Royal London has reported a 39 per cent rise in new life and pensions business to £4.2bn for the first six months of the year, boosted by the growth of a “secondary” automatic enrolment market.
Adviser protection business grew by 24 per cent to £287m from £231m in the same period last year, while group pensions sales increased by 66 per cent from £1.2bn to £1.9bn.
Advised individual pensions and drawdown sales rose to £1.8bn, which was a 17 per cent increase from £1.5bn at the same time last year.
Group chief executive Phil Loney says the business is seeing a new trend in the auto-enrolment market.
He says: “As the auto-enrolled market matures we are beginning to see a new trend; the growth of a secondary market as advisers recommend schemes move to take advantage of better quality scheme administration or investment options.
“Royal London has benefited from this trend, taking on schemes that have already auto-enrolled with other providers. This ‘flight to quality’ introduces competition to the market and will result in better outcomes for scheme members.”
In the direct-to-consumer division, new life and pensions business rose from £83m in the first half of 2015 to £160m this year, a 93 per cent increase.

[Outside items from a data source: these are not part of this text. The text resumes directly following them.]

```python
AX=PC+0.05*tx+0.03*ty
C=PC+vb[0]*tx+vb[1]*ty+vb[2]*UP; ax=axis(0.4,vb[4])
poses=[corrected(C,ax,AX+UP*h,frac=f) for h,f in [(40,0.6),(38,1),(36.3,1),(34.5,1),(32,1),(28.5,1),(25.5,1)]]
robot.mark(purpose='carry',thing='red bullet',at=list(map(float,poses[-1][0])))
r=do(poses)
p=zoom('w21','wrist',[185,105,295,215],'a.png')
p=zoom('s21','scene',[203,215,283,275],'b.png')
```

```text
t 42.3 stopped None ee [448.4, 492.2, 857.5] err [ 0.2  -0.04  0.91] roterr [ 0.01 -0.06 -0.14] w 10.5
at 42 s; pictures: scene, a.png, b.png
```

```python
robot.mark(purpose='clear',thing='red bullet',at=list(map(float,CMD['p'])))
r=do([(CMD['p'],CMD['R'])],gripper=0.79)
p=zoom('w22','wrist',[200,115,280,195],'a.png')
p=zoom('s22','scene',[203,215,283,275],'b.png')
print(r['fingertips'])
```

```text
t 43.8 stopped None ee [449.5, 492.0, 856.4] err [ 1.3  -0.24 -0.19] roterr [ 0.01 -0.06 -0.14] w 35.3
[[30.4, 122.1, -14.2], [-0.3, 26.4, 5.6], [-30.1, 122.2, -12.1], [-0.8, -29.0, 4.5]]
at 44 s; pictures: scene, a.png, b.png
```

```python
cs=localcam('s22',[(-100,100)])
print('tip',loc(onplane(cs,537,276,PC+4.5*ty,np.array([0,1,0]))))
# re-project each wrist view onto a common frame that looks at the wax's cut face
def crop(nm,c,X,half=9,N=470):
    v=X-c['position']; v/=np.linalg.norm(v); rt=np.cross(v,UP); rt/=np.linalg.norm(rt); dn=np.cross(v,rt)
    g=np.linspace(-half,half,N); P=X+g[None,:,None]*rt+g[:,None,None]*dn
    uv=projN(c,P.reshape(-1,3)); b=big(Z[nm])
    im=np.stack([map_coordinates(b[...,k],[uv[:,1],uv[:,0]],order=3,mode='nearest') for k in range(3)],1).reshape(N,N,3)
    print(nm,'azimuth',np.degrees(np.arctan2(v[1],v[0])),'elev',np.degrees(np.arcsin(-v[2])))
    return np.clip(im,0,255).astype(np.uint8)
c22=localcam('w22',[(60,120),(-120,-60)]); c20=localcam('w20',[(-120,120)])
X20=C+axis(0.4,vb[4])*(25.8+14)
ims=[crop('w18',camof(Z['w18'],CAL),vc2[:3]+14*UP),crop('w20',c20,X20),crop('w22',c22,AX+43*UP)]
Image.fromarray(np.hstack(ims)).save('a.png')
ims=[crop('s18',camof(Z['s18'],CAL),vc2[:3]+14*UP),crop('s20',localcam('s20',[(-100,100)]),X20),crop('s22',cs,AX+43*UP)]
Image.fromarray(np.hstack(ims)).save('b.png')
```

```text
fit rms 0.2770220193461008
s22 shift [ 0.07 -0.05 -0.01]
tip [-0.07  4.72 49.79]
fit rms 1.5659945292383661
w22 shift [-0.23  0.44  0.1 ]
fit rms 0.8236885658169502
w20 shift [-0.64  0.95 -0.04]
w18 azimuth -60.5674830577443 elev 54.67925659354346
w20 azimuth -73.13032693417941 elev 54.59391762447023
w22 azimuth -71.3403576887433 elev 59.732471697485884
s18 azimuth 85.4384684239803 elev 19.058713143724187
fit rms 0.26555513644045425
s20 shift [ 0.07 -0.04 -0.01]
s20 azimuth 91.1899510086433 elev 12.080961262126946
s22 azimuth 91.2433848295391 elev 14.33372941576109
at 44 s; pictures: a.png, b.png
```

Royal London Asset Management saw inflows grow to £2.3bn to 31 June, compared with £1.9bn for the same period last year.
Funds under management rose 11 per cent to £93.8bn compared to £84.5bn at the end of last year.
Loney adds: “Today we are announcing a strong set of results delivered against the uncertain backdrop of the UK referendum on EU membership and continuing low interest rates.
“Despite the reduction in interest rates, profit margins have held up well, allowing continued investment in the business to support the development of our product and servicing capabilities.”